Les Sacqueboutiers is a quintet of cornet and sackbut players from Toulouse, France. And rounding out the forces was I Barocchisti, a period instrument group, also from Lugano, that boasts the rather unusual talents of Maria De Martini, who doubles her mastery of the flute with bassoon performance.

The aggregate sound was certainly interesting, although somehow unsatisfying. The instruments were suitably raucous, still carrying the medieval sound of the consort in their bags of tricks, but the assembled choir did not impress in the early stages.

Dixit Dominus is a real fire-and-brimstone piece, but the chorus could not seem to muster the proper degree of vocal intensity. Even as Mr. Fasolis sought to inspire the singers with big conductorial gestures — he looked as though he were leading Mahler’s “Symphony of a Thousand” — his singers responded with rather anemic sound production. Something was amiss, but what?

Once the first soloist, a counter-tenor, intoned, the problem became clear. This respectable group of singers is simply as advertised, a hardworking parish choir from the provinces. Over time, a parade of soloists passed by, but none were remarkable, and at least one struggled mightily.

One of the undisputed highlights of this unique piece is Duo Seraphim, an echoing conversation between two of the guardians on high. One of the two tenors, however, had a devil of a time with his angelic music, bleating out some of the most disturbing melisma imaginable. As he fought in vain for the proper pitch, his counterpart only made things worse by hitting all of his notes perfectly. An embarrassing few minutes.

Mr. Fasolis certainly attempted to enliven the proceedings with his kinetic energy, at one point running onto the stage to take a flying leap onto the podium just in time to give a downbeat, and the singers all gave their best efforts.

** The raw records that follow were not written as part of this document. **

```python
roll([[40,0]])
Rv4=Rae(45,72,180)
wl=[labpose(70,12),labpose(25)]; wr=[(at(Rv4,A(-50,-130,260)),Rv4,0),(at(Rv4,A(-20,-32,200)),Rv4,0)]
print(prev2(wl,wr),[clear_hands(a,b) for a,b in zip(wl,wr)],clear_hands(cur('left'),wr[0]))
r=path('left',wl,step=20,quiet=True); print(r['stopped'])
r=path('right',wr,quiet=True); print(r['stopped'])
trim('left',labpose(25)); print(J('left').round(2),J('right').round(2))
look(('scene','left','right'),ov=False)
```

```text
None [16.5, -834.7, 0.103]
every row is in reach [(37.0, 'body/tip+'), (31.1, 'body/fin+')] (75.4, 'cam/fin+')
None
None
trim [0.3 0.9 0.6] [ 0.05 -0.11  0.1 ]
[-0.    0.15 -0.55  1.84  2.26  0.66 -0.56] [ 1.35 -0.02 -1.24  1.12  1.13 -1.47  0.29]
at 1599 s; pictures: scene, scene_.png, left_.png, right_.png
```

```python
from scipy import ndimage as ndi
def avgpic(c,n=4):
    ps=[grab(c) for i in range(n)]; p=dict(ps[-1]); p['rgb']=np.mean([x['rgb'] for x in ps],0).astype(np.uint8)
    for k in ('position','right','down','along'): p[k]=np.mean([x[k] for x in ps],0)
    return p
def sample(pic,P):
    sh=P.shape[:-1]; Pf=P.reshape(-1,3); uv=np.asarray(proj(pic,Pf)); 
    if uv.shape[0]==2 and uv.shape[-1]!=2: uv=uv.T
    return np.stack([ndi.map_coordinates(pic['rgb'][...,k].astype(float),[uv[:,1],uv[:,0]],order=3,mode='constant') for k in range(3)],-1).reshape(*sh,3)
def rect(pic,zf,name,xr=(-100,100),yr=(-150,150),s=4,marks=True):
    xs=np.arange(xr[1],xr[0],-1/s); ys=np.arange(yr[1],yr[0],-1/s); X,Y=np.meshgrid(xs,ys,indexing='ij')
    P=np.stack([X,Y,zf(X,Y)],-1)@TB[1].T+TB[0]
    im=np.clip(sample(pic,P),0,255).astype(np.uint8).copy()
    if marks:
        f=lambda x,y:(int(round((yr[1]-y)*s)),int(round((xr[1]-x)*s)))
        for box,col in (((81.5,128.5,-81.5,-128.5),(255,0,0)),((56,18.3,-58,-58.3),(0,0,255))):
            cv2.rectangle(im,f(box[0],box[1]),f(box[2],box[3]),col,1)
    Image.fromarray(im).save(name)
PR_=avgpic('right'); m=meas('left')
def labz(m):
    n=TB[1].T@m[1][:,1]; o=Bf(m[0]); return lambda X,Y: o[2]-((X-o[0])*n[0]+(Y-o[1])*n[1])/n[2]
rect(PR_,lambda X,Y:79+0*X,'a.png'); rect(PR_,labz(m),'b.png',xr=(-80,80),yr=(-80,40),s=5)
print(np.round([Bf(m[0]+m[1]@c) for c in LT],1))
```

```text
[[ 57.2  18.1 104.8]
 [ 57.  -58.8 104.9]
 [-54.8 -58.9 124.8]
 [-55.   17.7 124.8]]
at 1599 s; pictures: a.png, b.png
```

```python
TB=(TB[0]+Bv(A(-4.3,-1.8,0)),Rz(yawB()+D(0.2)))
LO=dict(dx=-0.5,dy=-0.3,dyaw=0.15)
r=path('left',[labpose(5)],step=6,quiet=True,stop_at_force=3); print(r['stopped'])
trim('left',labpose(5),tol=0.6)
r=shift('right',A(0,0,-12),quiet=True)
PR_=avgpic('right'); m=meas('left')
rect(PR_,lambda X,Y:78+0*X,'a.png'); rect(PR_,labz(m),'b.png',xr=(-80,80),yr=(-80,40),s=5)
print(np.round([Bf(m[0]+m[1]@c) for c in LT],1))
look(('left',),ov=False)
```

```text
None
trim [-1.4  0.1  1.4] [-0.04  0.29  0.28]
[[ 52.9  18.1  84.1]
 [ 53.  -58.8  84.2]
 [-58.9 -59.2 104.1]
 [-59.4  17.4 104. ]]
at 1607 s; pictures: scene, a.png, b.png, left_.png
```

Had this noble experiment been offered in a local church, it would have seemed a fine reconstruction, but, in the context of the Mostly Mozart Festival in a sold-out theater, the evening was a bit tepid.

Any mounting of this often reshuffled work will bring cavils from reviewers. Here the group performed only one of the two settings of the Magnificat and jettisoned some of the instrumental interludes, which some scholars view as apocryphal. But this current version is the equal in legitimacy of any other, as this particular debate is notoriously muddy. If only the choral sound had not followed suit.